Больничный вечер. Он всегда долог, он дольше и трудней всех других вечеров. Он рано начинается и тянется не кончаясь, для одних больных ожиданием, когда кто-нибудь придет из родных, а для иных нет и этого, и тогда, если они могут ходить, люди ходят и ходят, говорят и молчат, слушают «Последние известия» в наушниках и все равно ждут.
Эти вечера не легки и для нас: почти нет работы, нет операций и процедур, нет осмотров, и мы тоже ждем.
Кто-то выдумал эти грустные больничные стандарты, эти мутно-блеклые, якобы успокаивающие стены, эти печальные скупые краски — по вечерам, в трепещущем сизом свете люминесценток, в больнице особенно трудно прожить каждый вечер, и к этому не привыкаешь.
Вечер в больнице грустен всегда по-особому — весной, осенью, летом и зимой, всегда по-разному — в солнечные и хмурые вечера, и если есть где утешиться глазам, так на окнах родильного корпуса, горящих от заката до восхода.
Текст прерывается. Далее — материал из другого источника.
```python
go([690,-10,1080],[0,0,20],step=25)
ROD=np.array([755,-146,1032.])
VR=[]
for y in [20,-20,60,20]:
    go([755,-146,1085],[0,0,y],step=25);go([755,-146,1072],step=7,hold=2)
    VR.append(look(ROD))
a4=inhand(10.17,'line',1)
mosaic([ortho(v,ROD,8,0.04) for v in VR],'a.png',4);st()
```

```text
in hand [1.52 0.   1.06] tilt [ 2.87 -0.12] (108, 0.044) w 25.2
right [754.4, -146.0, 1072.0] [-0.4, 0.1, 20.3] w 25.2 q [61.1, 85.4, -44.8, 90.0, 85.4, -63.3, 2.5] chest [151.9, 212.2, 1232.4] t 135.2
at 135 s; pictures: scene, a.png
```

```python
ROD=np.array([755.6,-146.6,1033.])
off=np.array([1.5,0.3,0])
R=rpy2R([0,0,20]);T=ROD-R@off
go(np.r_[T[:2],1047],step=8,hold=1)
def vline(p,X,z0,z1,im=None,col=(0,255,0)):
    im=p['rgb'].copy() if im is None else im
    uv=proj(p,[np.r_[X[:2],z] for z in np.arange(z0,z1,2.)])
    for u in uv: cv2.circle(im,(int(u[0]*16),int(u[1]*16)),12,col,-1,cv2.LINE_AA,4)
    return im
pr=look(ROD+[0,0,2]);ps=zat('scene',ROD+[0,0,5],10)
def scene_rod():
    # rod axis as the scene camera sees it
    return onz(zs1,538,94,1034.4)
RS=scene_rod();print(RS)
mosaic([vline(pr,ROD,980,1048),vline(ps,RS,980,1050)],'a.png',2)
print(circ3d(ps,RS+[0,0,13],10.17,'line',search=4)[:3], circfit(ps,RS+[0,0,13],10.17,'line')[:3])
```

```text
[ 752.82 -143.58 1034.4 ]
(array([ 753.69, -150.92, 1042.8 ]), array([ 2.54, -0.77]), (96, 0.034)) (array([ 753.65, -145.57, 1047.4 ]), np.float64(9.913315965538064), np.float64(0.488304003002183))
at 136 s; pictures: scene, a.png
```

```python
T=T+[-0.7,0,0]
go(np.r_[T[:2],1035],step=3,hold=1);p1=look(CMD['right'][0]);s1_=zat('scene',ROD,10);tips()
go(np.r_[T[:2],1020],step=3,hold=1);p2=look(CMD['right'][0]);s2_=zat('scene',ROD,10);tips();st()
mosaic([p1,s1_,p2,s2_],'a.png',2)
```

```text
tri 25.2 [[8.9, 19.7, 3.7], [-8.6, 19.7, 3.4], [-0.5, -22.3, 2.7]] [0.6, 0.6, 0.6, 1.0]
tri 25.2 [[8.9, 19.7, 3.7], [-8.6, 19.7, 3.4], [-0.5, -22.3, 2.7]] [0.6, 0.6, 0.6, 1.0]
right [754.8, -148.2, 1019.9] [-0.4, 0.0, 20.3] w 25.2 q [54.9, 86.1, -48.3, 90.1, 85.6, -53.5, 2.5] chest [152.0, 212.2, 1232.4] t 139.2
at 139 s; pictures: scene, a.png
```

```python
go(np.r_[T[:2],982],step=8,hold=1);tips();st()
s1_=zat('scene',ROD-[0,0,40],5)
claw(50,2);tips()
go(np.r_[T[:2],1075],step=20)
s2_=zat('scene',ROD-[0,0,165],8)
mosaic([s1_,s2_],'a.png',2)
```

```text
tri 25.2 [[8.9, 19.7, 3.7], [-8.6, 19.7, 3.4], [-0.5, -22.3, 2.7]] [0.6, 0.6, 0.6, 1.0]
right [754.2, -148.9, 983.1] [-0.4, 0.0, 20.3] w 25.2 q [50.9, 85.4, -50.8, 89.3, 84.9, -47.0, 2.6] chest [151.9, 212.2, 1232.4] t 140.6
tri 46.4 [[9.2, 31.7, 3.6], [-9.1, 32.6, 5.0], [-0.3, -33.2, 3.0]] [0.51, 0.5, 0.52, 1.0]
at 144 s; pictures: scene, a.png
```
Но есть люди — и их так много здесь, у нас, — жизнь для которых всегда вечер, они не видят света зари и окон роддома, и никто не знает, увидят ли когда-нибудь. Да, мы не боги, и мы не знаем, увидят ли они, но мы верим в это, мы живём этим, так же, как и они.
Надо пройтись по палатам, взглянуть послеоперационных, пустить в ход нехитрую психотерапию, успокаивая тех, кому оперироваться в понедельник, измерить давление, записать показания в «истории»… На все эти дела уходит около полутора часов. Усталый, я бреду по своему отделению.
Пробежала Маша с судном, шмыгнул и скрылся на лестнице Витька, воровато пробегают с сумками «нелегальные» посетители — я делаю вид, будто не замечаю их, — из мужской уборной доносится смех — там ночной клуб, рассказывают бесконечные истории и анекдоты, где-то в палатах крутят приемник…
Странный народ — больница ведь все-таки. Нельзя же так громко!
Хочешь не хочешь, надо наводить порядок.
Я иду на звук песни — заунывная и протяжная, она гулко звучит в белом длинном коридоре. Да это в холле! Что за люди, включить на всю мощь над ухом у старика! Я распахиваю дверь в холл во время паузы. В холле почти темно, выключен свет, и темными пятнами рисуются у большого круглого стола фигуры людей. Они поют.
Три старика, все слепые, с палками, сидят у стола. В темноте под пальмами едва различима кушетка моего Жаркина.